Pria marhaenis itu menggunakan acuan beberapa kasuistik yang terjadi selama pemerintahan Bupati dr Hj Faida MMR yang tidak dapat disikapi dewan secara proporsional sehingga merugikan rakyat Jember.

“Contohnya besarnya silpa yang hampir mencapai 1 trilyun, ini sungguh telah merugikan kepentingan percepatana pembangunan di kabupaten Jember,” sergahnya.

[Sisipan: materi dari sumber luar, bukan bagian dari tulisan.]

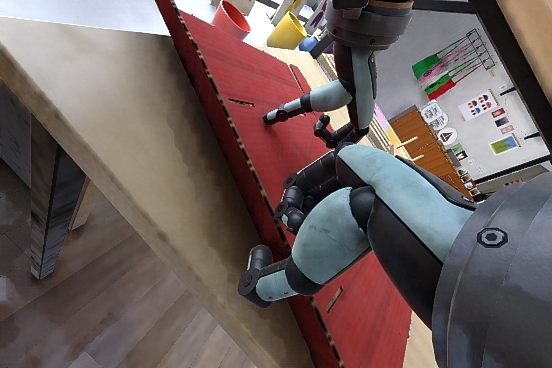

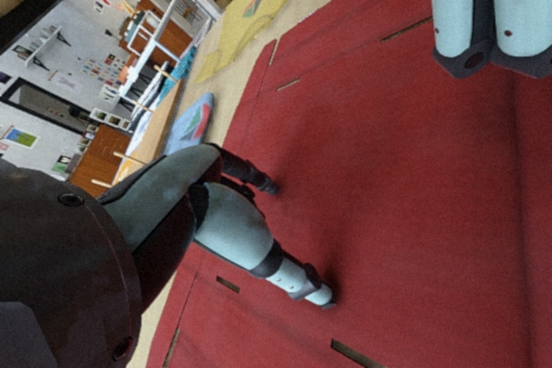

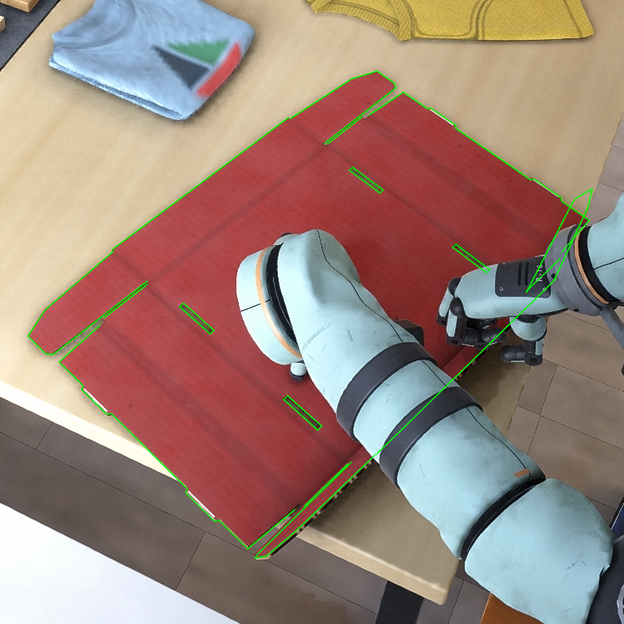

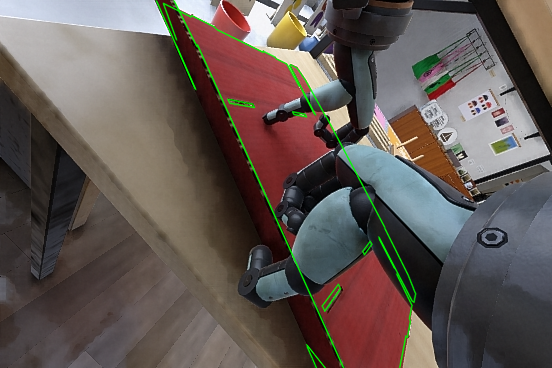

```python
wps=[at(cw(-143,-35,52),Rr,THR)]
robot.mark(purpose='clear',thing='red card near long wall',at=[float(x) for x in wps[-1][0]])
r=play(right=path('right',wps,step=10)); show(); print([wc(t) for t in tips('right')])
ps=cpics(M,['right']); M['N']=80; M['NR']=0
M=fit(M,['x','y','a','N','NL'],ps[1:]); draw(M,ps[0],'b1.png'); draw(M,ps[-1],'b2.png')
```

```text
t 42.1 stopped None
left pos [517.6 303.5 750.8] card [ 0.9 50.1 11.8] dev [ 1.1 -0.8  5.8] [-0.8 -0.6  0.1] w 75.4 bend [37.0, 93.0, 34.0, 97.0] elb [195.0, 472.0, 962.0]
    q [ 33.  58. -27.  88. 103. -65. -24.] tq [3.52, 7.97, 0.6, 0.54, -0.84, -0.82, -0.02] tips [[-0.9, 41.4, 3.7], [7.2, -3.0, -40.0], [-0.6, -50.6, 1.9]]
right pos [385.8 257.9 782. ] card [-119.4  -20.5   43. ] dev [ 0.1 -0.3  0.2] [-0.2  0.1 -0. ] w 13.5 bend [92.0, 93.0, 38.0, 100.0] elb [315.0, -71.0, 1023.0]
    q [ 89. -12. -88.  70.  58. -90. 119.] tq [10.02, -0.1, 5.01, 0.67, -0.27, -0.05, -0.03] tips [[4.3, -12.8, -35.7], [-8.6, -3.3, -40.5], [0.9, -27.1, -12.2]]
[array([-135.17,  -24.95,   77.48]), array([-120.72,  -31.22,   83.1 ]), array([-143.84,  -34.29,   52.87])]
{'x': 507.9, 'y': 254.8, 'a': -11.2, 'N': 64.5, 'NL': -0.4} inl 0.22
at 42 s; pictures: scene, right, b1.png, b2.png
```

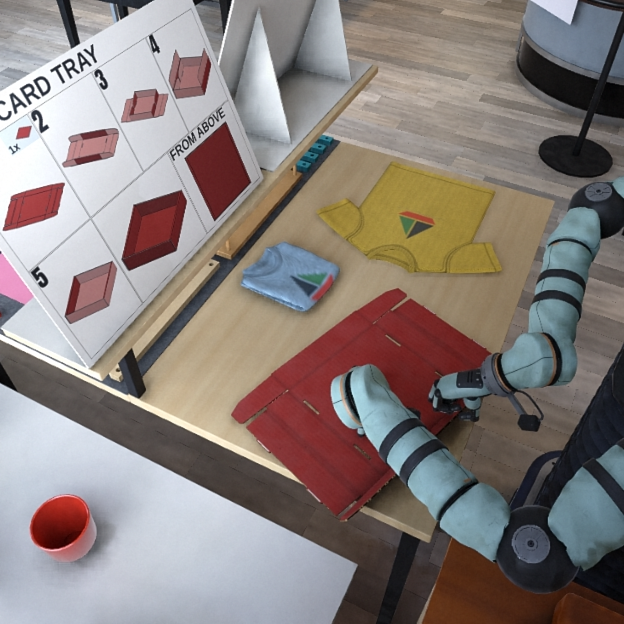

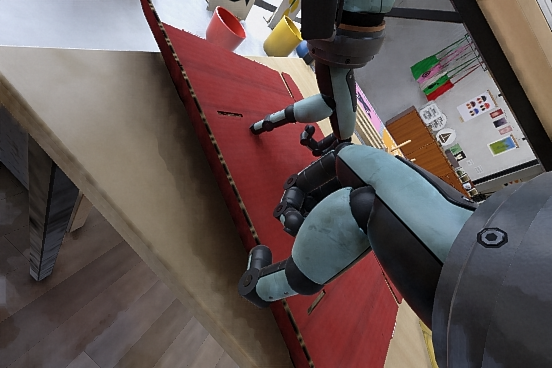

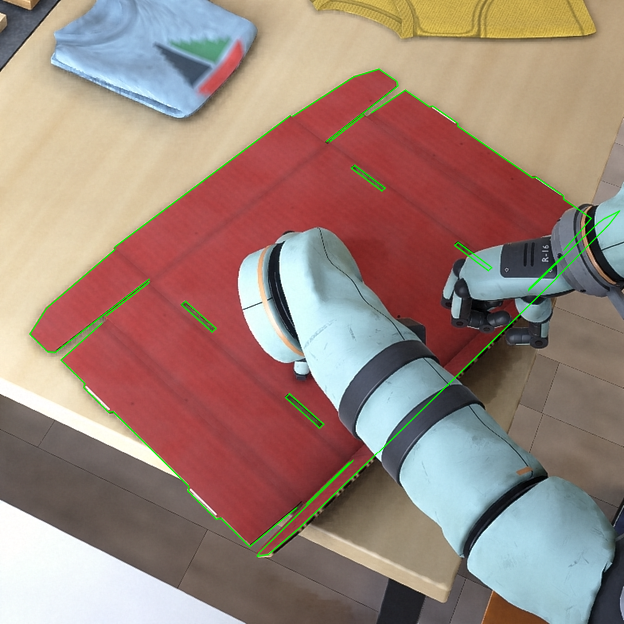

Pengelolaan pemerintahan Kabupaten Jember juga tak lepas dari pengamatannya. Jabatan Kepala Dinas yang dengan sengaja digantung dengan menempatkan Pejabat Pelaksana Tugas dalam kurun waktu hampir tak menentu, penempatan jabatan yang tak sesuai kapasitas, seperti penunjukan kepala dinas yang tak berbasis kemampuan akademiknya, kekosongan jabatan kepala bidang dan seksi dan masih banyak lagi masalah pengelolaan birokrasi yang menurut Didit sudah menabrak aturan birokrasi.

“Banyaknya persoalan yang dengan terang terangan dilakukan Faida selaku bupati jember sama sekali tidak bisa disikapi oleh dewa. Artinya Anggota dewan sekali lagi telah mengalami kelumpuhan akut,” tegasnya.

Anggota DPRD Jember jelas seperti tersandera dengan ketakutan ancaman hukuman. Kondisi itu makin parah saat mantan Ketua DPRD Jember H Thoif Zamroni kesandung korupsi Bansos ternak dan sekarang sedang menjalani hukuman.

Kasus itu diperkirakan sangat mungkin melebar pada lebih dari 30 anggota dewan lainnya. Sehingga dengan mudah eksekutif menggunakan ketakutan DPRD Jember sebagai alat untuk menekan agar tidak melakukan tindakan yang dapat merugikan kepentingan kekuasaan.

“Praktis anggota dewan tidak bisa menjalankan fungsi pokoknya dengan baik, yakni fungsi budgeting, legislasi, terutama fungsi kontrolnya menjadi lumpuh,” katanya.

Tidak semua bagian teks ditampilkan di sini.